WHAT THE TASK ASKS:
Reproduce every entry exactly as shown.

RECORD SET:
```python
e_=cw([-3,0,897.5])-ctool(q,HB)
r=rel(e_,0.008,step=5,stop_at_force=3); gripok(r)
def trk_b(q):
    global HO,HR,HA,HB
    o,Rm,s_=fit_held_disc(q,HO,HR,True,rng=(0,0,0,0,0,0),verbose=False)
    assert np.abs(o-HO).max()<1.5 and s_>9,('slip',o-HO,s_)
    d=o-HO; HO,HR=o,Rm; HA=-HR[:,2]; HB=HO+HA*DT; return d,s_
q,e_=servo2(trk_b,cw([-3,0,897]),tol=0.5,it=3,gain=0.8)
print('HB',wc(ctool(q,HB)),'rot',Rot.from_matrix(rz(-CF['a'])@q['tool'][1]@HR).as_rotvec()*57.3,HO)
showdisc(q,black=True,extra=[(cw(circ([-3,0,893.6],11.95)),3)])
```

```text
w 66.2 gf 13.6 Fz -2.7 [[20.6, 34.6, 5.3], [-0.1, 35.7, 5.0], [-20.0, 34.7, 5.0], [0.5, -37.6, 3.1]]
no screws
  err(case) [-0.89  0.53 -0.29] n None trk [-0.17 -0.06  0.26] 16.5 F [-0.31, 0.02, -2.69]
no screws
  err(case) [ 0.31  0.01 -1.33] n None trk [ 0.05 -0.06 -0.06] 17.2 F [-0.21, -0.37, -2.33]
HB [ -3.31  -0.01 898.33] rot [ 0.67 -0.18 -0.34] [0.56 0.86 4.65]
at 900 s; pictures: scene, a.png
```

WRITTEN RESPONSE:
```python
e_=cw([-3,0,897.5])-ctool(q,HB)
r=rel(e_,0.008,step=5,stop_at_force=3); gripok(r)
def trk_b(q):
    global HO,HR,HA,HB
    o,Rm,s_=fit_held_disc(q,HO,HR,True,rng=(0,0,0,0,0,0),verbose=False)
    assert np.abs(o-HO).max()<1.5 and s_>9,('slip',o-HO,s_)
    d=o-HO; HO,HR=o,Rm; HA=-HR[:,2]; HB=HO+HA*DT; return d,s_
q,e_=servo2(trk_b,cw([-3,0,897]),tol=0.5,it=3,gain=0.8)
print('HB',wc(ctool(q,HB)),'rot',Rot.from_matrix(rz(-CF['a'])@q['tool'][1]@HR).as_rotvec()*57.3,HO)
showdisc(q,black=True,extra=[(cw(circ([-3,0,893.6],11.95)),3)])
```

```text
w 66.2 gf 13.6 Fz -2.7 [[20.6, 34.6, 5.3], [-0.1, 35.7, 5.0], [-20.0, 34.7, 5.0], [0.5, -37.6, 3.1]]
no screws
  err(case) [-0.89  0.53 -0.29] n None trk [-0.17 -0.06  0.26] 16.5 F [-0.31, 0.02, -2.69]
no screws
  err(case) [ 0.31  0.01 -1.33] n None trk [ 0.05 -0.06 -0.06] 17.2 F [-0.21, -0.37, -2.33]
HB [ -3.31  -0.01 898.33] rot [ 0.67 -0.18 -0.34] [0.56 0.86 4.65]
at 900 s; pictures: scene, a.png
```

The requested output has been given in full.